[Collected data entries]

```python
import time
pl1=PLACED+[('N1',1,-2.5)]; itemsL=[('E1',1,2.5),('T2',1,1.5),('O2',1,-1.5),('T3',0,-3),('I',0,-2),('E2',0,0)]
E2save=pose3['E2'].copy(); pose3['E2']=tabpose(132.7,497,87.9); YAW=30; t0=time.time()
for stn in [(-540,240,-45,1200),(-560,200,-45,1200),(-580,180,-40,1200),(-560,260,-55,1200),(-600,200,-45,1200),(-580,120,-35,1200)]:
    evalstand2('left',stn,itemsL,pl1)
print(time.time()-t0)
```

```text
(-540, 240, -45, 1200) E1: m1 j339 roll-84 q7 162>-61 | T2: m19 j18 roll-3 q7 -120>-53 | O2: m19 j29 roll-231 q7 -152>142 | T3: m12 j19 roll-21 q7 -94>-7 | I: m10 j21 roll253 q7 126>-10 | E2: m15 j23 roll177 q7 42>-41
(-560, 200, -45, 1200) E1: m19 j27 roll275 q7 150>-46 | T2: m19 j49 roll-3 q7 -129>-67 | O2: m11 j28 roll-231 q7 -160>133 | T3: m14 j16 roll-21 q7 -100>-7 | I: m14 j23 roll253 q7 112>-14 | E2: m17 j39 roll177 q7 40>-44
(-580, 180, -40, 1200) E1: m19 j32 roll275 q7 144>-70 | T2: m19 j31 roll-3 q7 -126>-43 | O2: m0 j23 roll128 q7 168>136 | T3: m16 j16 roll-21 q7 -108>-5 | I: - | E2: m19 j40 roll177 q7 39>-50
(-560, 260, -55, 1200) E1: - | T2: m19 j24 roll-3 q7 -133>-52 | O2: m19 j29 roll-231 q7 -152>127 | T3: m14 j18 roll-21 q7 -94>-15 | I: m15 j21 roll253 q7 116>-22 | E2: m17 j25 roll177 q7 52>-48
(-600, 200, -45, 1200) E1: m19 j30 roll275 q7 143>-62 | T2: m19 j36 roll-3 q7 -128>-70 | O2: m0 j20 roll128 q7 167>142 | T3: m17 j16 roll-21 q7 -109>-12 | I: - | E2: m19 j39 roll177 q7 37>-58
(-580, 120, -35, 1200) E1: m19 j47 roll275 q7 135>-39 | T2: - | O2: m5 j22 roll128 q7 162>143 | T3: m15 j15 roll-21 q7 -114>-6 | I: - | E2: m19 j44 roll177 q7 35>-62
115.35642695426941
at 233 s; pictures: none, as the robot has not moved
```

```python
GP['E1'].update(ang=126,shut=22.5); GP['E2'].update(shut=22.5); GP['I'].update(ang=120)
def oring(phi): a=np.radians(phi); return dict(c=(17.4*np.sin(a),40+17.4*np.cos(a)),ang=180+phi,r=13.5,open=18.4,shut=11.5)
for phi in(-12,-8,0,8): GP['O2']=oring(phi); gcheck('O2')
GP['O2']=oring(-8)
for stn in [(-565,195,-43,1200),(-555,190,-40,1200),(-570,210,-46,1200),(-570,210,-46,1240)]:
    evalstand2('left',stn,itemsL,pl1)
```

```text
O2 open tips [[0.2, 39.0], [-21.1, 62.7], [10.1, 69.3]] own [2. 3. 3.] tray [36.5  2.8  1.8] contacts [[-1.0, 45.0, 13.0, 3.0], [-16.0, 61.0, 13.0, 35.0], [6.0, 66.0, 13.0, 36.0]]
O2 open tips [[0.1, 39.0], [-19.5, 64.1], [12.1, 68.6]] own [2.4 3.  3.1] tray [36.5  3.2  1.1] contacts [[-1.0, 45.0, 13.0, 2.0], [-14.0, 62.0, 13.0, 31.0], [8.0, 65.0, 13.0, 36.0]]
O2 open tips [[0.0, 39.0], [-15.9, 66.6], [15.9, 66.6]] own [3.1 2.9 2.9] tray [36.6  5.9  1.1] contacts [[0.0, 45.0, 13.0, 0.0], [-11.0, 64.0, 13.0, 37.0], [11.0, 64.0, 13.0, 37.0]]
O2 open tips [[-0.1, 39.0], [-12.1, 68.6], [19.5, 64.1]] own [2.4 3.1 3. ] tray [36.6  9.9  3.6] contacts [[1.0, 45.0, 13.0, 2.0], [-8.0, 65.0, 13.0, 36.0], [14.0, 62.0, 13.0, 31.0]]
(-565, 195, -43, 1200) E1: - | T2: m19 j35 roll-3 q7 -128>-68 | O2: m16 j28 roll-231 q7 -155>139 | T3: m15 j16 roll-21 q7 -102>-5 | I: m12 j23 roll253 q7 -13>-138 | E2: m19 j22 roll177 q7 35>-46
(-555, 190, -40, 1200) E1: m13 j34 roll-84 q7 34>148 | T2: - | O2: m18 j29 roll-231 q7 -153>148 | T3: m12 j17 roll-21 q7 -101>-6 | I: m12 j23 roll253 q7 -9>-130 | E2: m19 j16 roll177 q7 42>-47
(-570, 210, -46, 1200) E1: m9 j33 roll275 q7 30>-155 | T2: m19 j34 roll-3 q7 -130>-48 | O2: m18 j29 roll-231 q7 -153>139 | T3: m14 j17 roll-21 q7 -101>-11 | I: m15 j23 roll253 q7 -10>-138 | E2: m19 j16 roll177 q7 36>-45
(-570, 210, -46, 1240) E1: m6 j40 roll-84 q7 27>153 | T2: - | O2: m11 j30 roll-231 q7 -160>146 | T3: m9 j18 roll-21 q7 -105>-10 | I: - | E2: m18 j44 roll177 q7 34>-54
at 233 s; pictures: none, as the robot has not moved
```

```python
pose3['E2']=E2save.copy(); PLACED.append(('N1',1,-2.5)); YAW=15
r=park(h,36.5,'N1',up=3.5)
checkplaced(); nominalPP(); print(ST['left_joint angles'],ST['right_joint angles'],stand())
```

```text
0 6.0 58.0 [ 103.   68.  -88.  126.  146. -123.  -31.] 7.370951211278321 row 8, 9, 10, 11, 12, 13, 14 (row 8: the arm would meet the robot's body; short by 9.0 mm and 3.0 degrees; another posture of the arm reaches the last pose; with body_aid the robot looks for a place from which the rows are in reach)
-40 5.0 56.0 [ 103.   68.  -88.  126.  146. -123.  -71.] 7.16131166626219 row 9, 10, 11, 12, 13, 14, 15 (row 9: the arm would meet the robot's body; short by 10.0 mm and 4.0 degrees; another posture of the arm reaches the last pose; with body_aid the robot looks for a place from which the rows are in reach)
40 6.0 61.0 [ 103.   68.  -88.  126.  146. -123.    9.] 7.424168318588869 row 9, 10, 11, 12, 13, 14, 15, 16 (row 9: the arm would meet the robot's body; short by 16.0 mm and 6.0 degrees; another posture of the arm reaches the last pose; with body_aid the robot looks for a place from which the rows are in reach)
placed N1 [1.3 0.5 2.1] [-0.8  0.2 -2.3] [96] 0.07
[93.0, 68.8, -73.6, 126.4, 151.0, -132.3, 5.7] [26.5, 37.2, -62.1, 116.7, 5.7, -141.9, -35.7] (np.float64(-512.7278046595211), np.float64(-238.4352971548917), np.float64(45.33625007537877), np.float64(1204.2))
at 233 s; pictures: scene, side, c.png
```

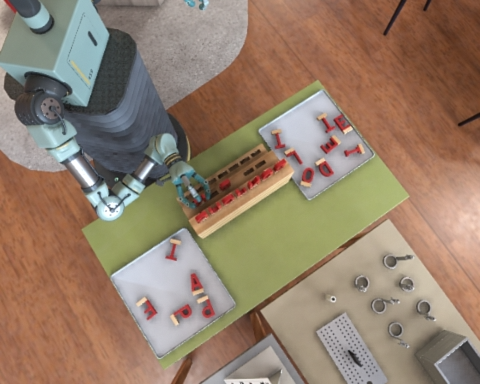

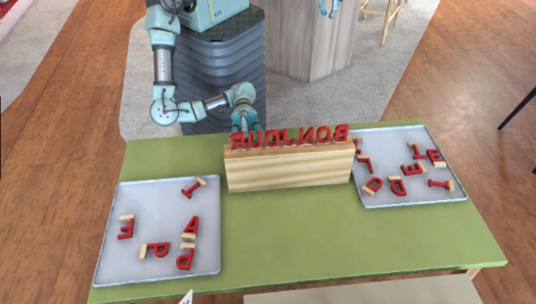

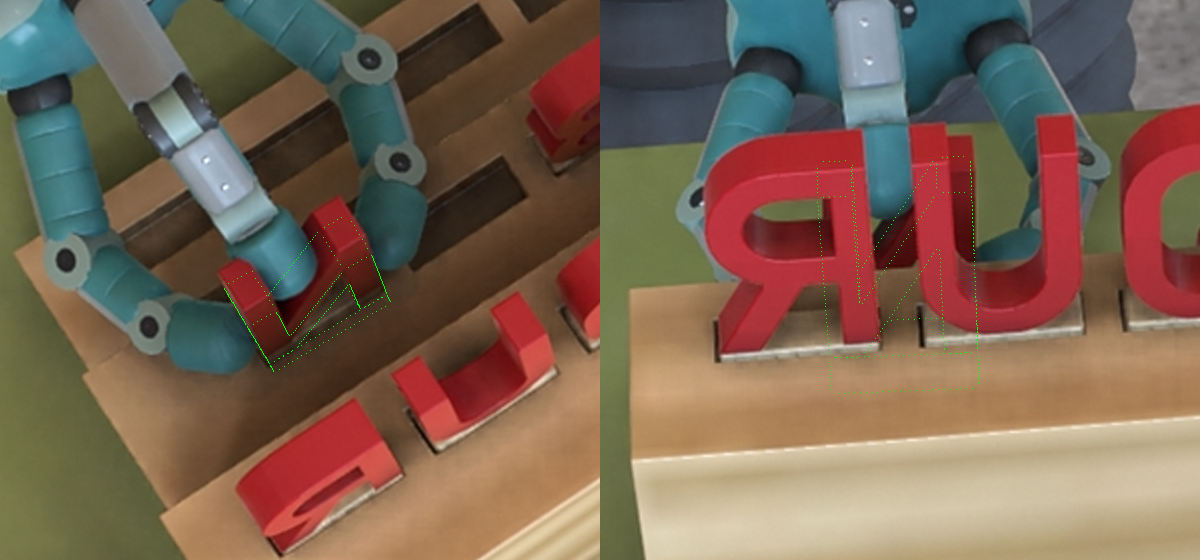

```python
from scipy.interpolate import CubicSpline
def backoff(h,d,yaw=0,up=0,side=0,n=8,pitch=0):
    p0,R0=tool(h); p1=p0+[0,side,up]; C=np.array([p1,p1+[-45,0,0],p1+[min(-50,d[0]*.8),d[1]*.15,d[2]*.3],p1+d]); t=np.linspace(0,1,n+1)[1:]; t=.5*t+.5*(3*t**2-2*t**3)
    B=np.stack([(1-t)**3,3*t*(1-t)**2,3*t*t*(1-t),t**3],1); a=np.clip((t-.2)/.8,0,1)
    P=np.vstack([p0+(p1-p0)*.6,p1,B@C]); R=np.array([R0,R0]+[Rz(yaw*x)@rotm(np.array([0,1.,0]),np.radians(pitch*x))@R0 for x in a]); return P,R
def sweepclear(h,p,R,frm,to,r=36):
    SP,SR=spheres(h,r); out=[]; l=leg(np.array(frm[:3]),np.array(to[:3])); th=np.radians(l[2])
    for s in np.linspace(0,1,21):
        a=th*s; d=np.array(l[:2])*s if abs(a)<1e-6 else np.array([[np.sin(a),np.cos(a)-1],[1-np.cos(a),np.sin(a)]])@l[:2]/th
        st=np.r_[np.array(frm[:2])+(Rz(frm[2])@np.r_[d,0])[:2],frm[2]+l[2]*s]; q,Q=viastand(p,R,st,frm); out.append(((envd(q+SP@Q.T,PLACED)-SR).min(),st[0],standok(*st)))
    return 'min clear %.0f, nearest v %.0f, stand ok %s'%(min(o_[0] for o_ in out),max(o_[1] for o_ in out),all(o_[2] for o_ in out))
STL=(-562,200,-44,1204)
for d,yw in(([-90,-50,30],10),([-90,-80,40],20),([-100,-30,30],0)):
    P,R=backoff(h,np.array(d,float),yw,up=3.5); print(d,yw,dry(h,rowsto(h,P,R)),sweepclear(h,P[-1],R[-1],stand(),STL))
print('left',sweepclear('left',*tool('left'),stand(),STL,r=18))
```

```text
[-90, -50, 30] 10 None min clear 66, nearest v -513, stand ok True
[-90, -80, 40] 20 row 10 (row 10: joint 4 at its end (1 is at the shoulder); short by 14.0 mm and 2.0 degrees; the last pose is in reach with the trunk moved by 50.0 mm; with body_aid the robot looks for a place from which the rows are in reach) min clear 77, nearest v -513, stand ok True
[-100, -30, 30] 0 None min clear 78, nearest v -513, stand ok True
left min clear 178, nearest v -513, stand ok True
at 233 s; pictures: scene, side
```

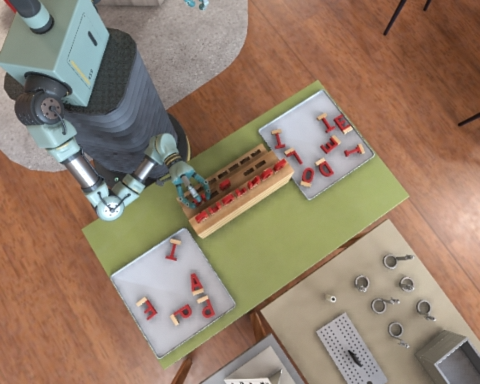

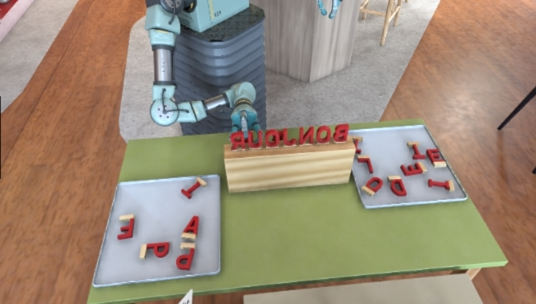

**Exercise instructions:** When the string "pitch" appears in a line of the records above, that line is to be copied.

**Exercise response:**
def backoff(h,d,yaw=0,up=0,side=0,n=8,pitch=0):
    P=np.vstack([p0+(p1-p0)*.6,p1,B@C]); R=np.array([R0,R0]+[Rz(yaw*x)@rotm(np.array([0,1.,0]),np.radians(pitch*x))@R0 for x in a]); return P,R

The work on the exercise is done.